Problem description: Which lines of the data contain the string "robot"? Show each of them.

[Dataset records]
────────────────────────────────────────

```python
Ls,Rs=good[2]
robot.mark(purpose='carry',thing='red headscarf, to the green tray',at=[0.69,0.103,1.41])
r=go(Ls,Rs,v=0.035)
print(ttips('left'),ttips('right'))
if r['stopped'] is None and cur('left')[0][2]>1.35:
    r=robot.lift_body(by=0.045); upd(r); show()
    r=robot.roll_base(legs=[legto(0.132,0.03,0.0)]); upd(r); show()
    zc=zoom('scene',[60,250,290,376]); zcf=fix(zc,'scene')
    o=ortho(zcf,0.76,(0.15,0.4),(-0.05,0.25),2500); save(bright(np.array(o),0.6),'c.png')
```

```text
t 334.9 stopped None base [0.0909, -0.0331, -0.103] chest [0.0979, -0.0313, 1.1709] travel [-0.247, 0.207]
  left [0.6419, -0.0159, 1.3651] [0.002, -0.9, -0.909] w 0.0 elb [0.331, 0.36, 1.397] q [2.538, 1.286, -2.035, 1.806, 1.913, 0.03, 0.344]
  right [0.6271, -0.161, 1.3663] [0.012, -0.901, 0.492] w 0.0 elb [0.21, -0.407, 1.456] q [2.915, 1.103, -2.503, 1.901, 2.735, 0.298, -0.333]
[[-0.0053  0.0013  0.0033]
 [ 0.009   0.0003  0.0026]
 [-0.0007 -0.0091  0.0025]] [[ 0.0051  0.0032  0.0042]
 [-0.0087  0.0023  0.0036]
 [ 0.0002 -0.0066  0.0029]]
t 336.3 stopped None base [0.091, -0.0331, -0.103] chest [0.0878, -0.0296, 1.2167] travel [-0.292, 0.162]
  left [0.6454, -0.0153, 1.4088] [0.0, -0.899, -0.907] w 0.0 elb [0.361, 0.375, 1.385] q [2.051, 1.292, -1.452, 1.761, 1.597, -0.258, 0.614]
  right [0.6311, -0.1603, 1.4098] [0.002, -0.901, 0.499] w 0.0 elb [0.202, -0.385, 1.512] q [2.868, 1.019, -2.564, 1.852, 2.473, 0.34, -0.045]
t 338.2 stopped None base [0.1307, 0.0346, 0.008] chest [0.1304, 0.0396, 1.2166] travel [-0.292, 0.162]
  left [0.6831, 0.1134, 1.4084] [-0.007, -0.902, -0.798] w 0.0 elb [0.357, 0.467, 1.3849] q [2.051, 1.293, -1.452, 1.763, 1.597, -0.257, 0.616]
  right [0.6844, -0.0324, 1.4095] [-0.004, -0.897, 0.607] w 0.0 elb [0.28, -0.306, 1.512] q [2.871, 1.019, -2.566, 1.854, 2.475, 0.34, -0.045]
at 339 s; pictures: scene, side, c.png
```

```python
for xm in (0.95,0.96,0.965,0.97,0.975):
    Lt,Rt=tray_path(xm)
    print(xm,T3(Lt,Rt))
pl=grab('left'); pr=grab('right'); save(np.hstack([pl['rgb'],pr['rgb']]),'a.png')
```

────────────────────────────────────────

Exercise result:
robot.mark(purpose='carry',thing='red headscarf, to the green tray',at=[0.69,0.103,1.41])
    r=robot.lift_body(by=0.045); upd(r); show()
    r=robot.roll_base(legs=[legto(0.132,0.03,0.0)]); upd(r); show()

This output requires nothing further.